An application’s active user count measures the number of unique users who have engaged with the application during a given period. This metric is most commonly measured over a fixed or rolling time window, whether monthly, weekly, daily, or an instantaneous measurement of active sessions.
This metric requires some tracking event that is common to all users, commonly a session start or page view event, and then counting the unique keys that had such an event in the given time window. As a single measurement, it can act as a proxy for the business’s size, but it is most useful as a tool for decision-making when viewed over time. The rate of change in active user counts, or the ratio between time windows (for instance, DAU / MAU), can provide insights into growth, engagement, and user retention.
There are issues with active user metrics to be aware of. The measurement does not discriminate between new and returning users of the application. As a result, a significant investment in new user growth could increase the active user count, but those users may not continue to engage with the site beyond their initial visit. In such a case, the business would miss out on the compounding growth of returning users, and the active user count could drop significantly when the investment in new user growth changes. From a product perspective, that new user growth is outside of the realm of influence, as, by definition, those users have not yet experienced the product. Therefore, product and engineering teams typically see greater value from focusing on metrics that measure those returning users; both in how frequently and for how long they continue to return.
Within Split, metrics are measured based on the influence of a given feature release. The measurement performed by Split is limited to the users exposed to the feature, the activity that occurred during a particular phase of the release, and the exposure of users to the feature is tied to a rollout plan that often involves imbalanced rollout percentages or targeting specific attributes. All of these result in the active user count metric not being an effective measure at the feature level in the way it is at a business level. Instead, metrics focused on measuring engagement and retention provide a more explicit indicator of how a feature will influence total active users.
To know the number of active keys exposed to a feature release, Split already provides out-of-the-box tracking through our impression tracking. Each exposed user generates an impression which tells us of the exposure and Split provides exact counts of these exposed keys for each treatment and rule on the Metrics Impact page.
It may be preferred to isolate active user counts based on the user’s activities or demographics (location, browser type). In such cases, it helps to create a metric, which must be built with an event that any active user will perform. Traditionally this is a session start or a page view. However, in a feature measurement context, only events which occur after the user’s exposure to the feature are captured.
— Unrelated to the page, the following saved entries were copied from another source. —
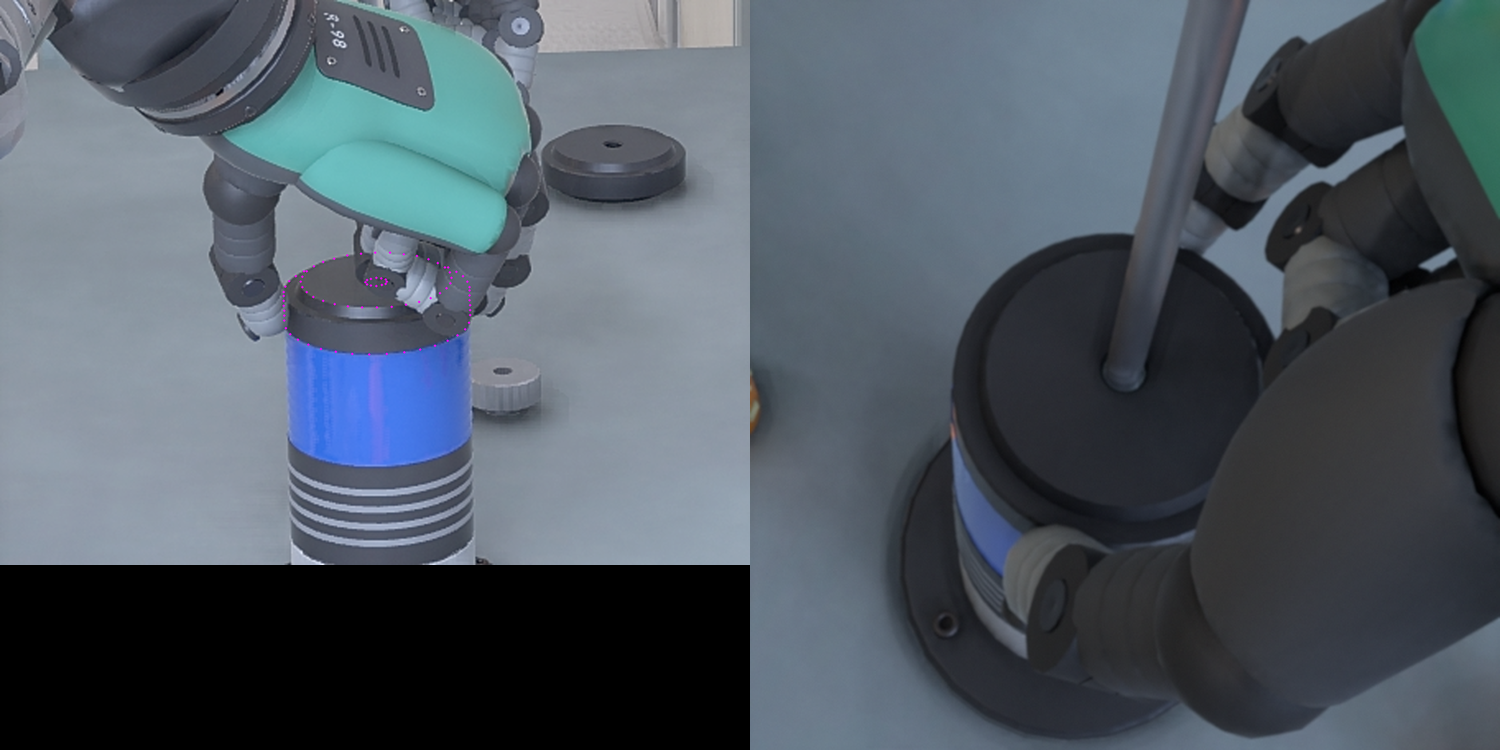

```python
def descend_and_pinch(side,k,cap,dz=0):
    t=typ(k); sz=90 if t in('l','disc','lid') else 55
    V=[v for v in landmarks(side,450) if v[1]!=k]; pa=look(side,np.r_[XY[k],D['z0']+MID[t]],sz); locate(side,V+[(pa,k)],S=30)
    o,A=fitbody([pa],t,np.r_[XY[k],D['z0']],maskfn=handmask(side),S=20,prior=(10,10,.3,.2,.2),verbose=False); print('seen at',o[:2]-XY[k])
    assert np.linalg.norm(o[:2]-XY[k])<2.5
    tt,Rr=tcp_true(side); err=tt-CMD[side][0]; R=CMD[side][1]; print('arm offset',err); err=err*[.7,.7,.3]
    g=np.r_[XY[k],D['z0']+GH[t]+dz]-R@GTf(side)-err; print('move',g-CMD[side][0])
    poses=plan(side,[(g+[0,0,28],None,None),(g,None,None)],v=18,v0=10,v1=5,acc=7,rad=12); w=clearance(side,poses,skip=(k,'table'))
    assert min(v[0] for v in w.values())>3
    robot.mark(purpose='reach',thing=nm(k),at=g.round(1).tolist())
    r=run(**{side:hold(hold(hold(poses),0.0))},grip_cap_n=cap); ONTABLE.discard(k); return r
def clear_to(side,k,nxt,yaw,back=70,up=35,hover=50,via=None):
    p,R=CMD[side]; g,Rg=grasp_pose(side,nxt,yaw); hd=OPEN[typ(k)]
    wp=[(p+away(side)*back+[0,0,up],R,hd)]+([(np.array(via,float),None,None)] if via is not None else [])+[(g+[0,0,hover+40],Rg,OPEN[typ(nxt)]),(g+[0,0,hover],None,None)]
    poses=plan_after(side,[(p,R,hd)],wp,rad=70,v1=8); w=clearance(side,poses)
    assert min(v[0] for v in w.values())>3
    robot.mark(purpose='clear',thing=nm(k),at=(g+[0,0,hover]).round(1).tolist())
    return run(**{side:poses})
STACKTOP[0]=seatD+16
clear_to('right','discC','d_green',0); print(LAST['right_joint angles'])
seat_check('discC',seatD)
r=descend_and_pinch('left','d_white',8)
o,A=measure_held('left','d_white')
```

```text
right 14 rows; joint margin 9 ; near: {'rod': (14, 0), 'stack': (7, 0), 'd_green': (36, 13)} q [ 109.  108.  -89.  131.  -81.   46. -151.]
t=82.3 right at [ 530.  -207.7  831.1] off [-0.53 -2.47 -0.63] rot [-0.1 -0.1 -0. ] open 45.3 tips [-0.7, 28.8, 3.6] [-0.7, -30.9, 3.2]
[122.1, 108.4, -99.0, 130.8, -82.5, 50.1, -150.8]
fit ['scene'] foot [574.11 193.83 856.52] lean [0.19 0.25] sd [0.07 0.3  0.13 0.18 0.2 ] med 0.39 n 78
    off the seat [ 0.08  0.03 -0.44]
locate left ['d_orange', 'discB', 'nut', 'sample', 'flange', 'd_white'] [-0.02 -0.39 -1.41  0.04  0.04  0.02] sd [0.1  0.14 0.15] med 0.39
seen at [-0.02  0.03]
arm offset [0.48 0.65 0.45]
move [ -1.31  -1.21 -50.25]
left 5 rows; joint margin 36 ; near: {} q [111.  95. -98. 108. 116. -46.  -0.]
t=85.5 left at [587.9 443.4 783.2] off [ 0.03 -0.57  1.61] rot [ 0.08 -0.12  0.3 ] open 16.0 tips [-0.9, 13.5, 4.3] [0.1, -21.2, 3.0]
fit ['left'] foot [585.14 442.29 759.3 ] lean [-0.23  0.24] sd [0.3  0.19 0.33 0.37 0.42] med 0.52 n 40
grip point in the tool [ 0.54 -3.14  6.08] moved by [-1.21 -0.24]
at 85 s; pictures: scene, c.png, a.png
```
As a result, the session will have already started, and the user may not move to view another page during their session, so this active user would fail to be counted towards the metric. Instead, using the session ping event (if available) is the best way to increase the coverage for all users.
As discussed above, active user counts for a particular feature can be easily accessed in Split without creating a metric. This metric has some risk for inaccuracies due to the difficulty of generating a consistent event for all users but can help in specific circumstances. Calculation of total active users as a metric can use property filters to observe which users actively meet that criteria.
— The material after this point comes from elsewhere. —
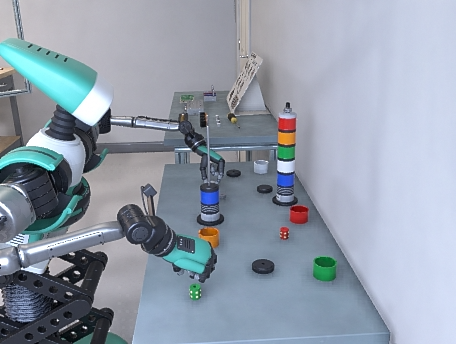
As the number of active users is dependent on who comes to the site initially, it is challenging for features on the site to drive that adoption behavior. A more robust measure for feature-related use cases is tracking the return rate of users after a period of time. That is more likely to be impacted by the experience the user had in the product.
When viewing the total active users metric on the Split Metrics Impact page, note that statistical analysis is not available for this metric, as it simply represents a total count across all users exposed to the feature. The metric can be used as a helpful reference and, for debugging purposes, but it lacks decision-making power.